05 October 2012

Museo di San Marco and Cenacolo di Sant'Apollonia, Florence, Italy

San Marco is a 15th century church and convent, previously the home of two medieval convents.  The convent is now the Museum of San Marco.  In 1436 the Dominicans of Fiesole took over the convent.  Fra Angelico from Fiesole moved into the convent, had his own "cell," and painted the majority of the freschi you see there today.

Museum of San Marco
Buildings are always being restored

A year later Cosimo de' Medici took on the financial burdens for the reconstruction of a new church and convent, which were desiged by Michelozzo.  Even Cosimo de' Medici had his own private cell here even though he lived just down the road at the Palazzo Medici-Riccardi.

Many of the freschi we see have been removed from their original location and placed in museums elsewhere and are often severely damaged from the elements and time.  Most freschi at San Marco are still on the wall and in near-pristine condition.

 The Miracle of the Lost Key Found Inside the Belly of the Fish

 Various rescued freschi

Looks almost Salvador Dali-ish  to me
Juxtaposed? Blindfolded? Crystal ball?

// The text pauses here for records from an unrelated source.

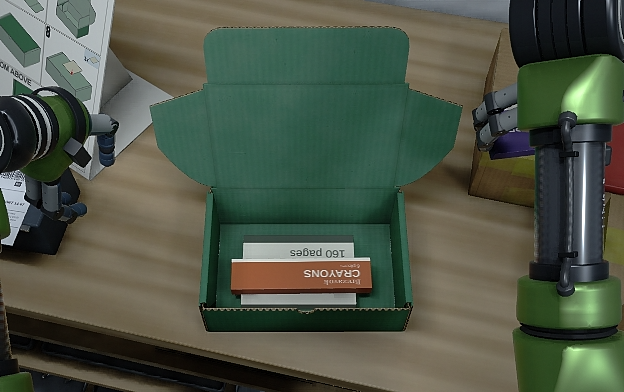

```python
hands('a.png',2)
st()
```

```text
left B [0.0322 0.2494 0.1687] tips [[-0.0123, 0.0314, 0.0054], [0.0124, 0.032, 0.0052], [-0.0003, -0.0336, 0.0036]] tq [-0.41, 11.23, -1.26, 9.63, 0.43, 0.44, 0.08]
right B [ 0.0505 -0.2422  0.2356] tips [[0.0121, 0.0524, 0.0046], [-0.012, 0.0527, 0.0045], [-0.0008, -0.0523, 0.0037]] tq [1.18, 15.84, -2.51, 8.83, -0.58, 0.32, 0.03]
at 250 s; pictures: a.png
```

Free-floating hands? 

 Fra Angelico's "Annunziata"

Girolamo Savonarola also had a cell at San Marco.  He gave many of his speeches during his brief reign of power from the pulpit of San Marco.  He was first hanged and then burned at the stake in Piazza della Signoria in 1498 not long after Savonarola ordered the second Bonfire of the Vanities.

 Inside one of the courtyards

Another, smaller courtyard

After leaving San Marco and having a hearty soup for lunch, my friend and I strolled back in the direction of  home when we decided to pop into the Cenacolo di Sant'Apollonia.  I have passed by the nondescript building dozens of times but never felt a pull to visit.  The term "cenacolo" originally referred to where the monks and nuns ate meals; today it refers to "The Last Supper."  Leonardo da Vinci is not the only artist who painted a famous cenacolo (located in the church in Milan). There are more than a few around town. The cenacolo located in this building was painted by Andrea del Castagno in 1447.  It is an important piece of work for Florence because it was the first Renaissance cenacolo in Florence and represents a fundamental moment in Florentine painting with his expert use of perspective.  I saw immediately, even to my untrained eye, that the table linen looked three-dimensional, and I wanted to reach over to touch the linen.  My friend commented that she wanted to "pull the wrinkles out of the tablecloth."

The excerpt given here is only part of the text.